Hope sense now prevails on the Delhi Police and those opposing groups.

Or is it so?

It doesn’t seem the Delhi Police has learnt any lesson. After committing a social hara-kiri by acting unnecessarily tough on JNU students and conveniently ignoring O P Sharma and the rioting lawyers at the Patiala House Courts Complex, they did another such mistake.

The Delhi Police failed us again the last night. It couldn’t dare to touch O P Sharma and the accused lawyers for full three days even if they were out there, brandishing their hooliganism on cameras. The Delhi Police didn’t try even once to reach them and apprehend them. Instead, it kept on sending summons and summarily released them on bail even if they responded to the summons after two-three days.

But it reached the JNU campus in the middle of night to arrest the accused students – when this whole sedition case and the ‘anti-national Vs national’ debate is based on some video clips the authenticity of which were never established. In fact, the clips are being said doctored now.

It is good and logical that the JNU VC didn’t allow the Delhi Police inside the campus this time.

Let law takes its course. Let fight be at the ideological level. Let JNU be JNU. Let's realize the gap between students and terrorists. Let's not overreact anymore. Let's now say no to hashtags like #JNUCrackdown or #CleanUpJNU or #StopAntiIndiaCampaign.

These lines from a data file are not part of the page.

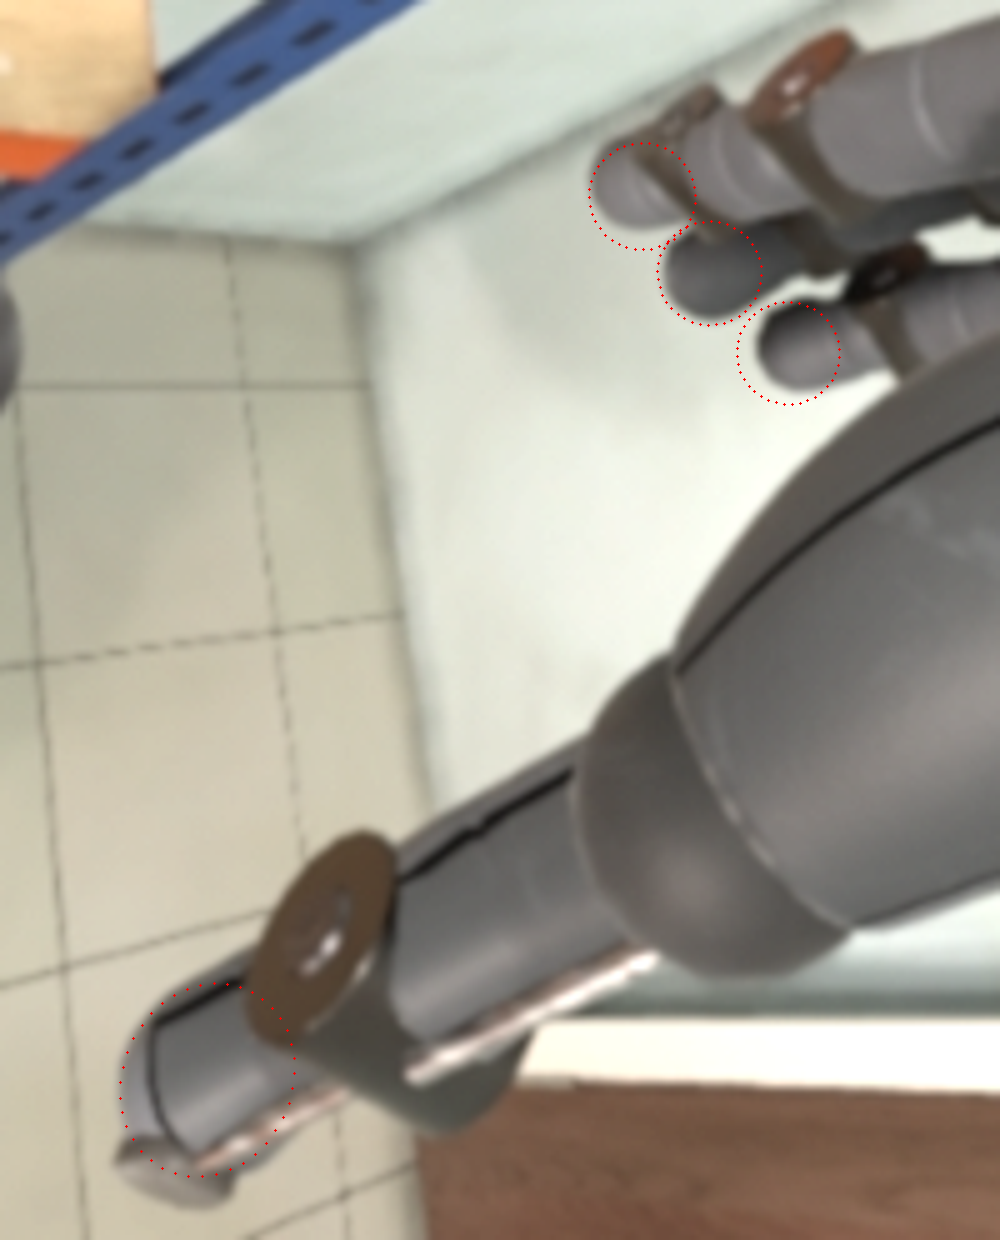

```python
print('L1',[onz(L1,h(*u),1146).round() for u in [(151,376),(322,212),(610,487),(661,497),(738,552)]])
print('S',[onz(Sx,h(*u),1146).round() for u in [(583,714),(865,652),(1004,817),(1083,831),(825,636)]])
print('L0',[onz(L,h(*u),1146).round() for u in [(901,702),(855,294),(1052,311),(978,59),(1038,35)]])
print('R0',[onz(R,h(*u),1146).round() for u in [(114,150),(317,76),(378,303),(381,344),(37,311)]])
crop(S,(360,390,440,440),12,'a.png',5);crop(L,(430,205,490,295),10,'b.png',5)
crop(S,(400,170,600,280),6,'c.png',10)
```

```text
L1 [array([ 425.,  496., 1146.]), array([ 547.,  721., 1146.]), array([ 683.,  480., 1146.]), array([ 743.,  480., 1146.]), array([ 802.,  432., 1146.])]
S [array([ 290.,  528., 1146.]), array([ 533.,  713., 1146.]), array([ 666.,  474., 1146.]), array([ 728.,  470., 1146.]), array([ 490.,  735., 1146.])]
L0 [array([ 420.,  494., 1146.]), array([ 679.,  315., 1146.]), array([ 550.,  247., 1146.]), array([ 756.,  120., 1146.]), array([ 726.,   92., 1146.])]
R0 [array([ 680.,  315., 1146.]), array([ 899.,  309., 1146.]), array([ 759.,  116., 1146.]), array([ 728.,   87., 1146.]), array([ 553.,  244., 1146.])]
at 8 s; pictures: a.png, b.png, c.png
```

Let's hope no more firecrackers later in the day – with sense prevailing inside JNU and outside its environs.

The nation comes first – for the JNU students, for them, for us – for everyone taking sides. Healthy dissent, ideological differences and vertical divides in societies are must-haves for any country if we don’t violate the Constitutional norms.

Now, who will decide when ‘a Constitutional norm’ is violated? Well, we have courts for that and a robust judicial system and a vigilant Supreme Court. Let’s base our trust there.

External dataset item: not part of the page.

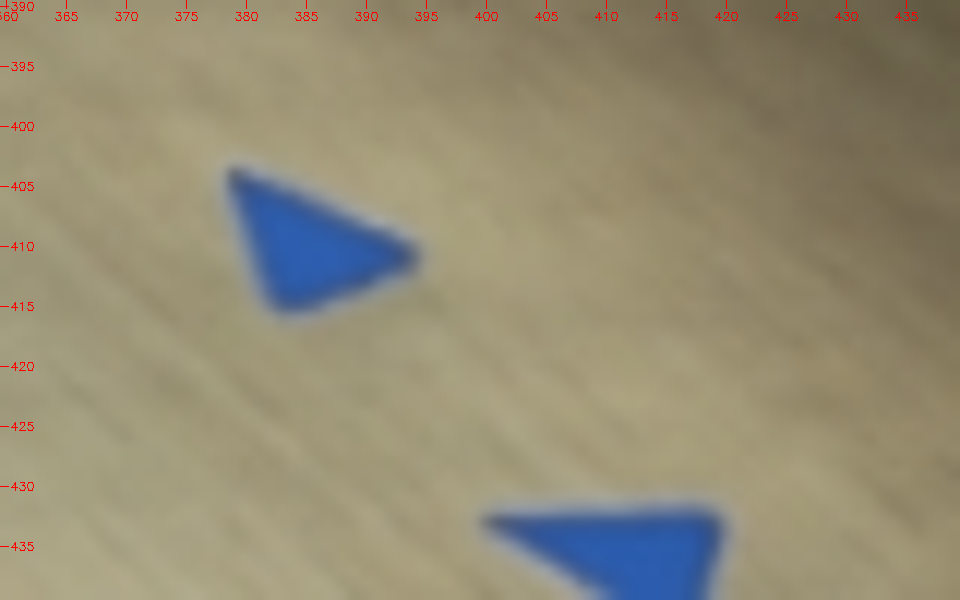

Mahendra Singh Dhoni, the Indian cricket team captain, made a ‘to the point’ remark yesterday when he said that we must keep in mind that our armed forced are making supreme sacrifices at borders so that ‘we can keep debating things like freedom of speech’. We must respect that. Nothing goes beyond that sacrifice – we all, politicians and society, must keep that in mind.

And this remark came in the context of the Pampore encounter with terrorists in Jammu & Kashmir that is in third day and is still ongoing with six lives already lost, including five security personnel. And one of them, Captain Pawan Kumar from Jind, Haryana, a 23-year old Jat, wrote a thoughtful note on another issue that people are wrongly trying to impose on India – the violent protests by Jats in Haryana and Uttar Pradesh – to forcefully usurp something that is supposedly not for them – the caste-based Reservation.

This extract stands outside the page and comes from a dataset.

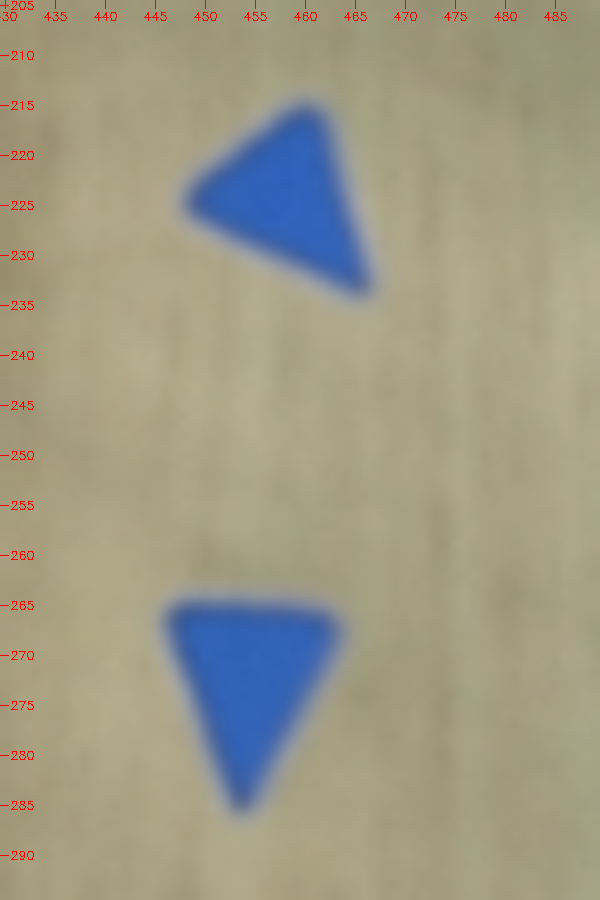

Captain Pawan Kumar wrote in his last Facebook post before being martyred in Pampore (from a Press Trust of India report) – “Kisiko reservation chahiye to kisiko azadi bhai. Humein kuchh nahin chahiye bhai. Bas apni razai. (Some want reservation and some independence, I don't want anything, brother, I want only my quilt).”

It should haunt everyone – those in JNU – those outside it, maligning it – politicians, police and society – and the people demanding Reservation and trying to force their way in.

And as Pawan Kumar graduated from the National Defence Academy, he is also a JNU degree holder as NDA has collaboration with JNU for degrees.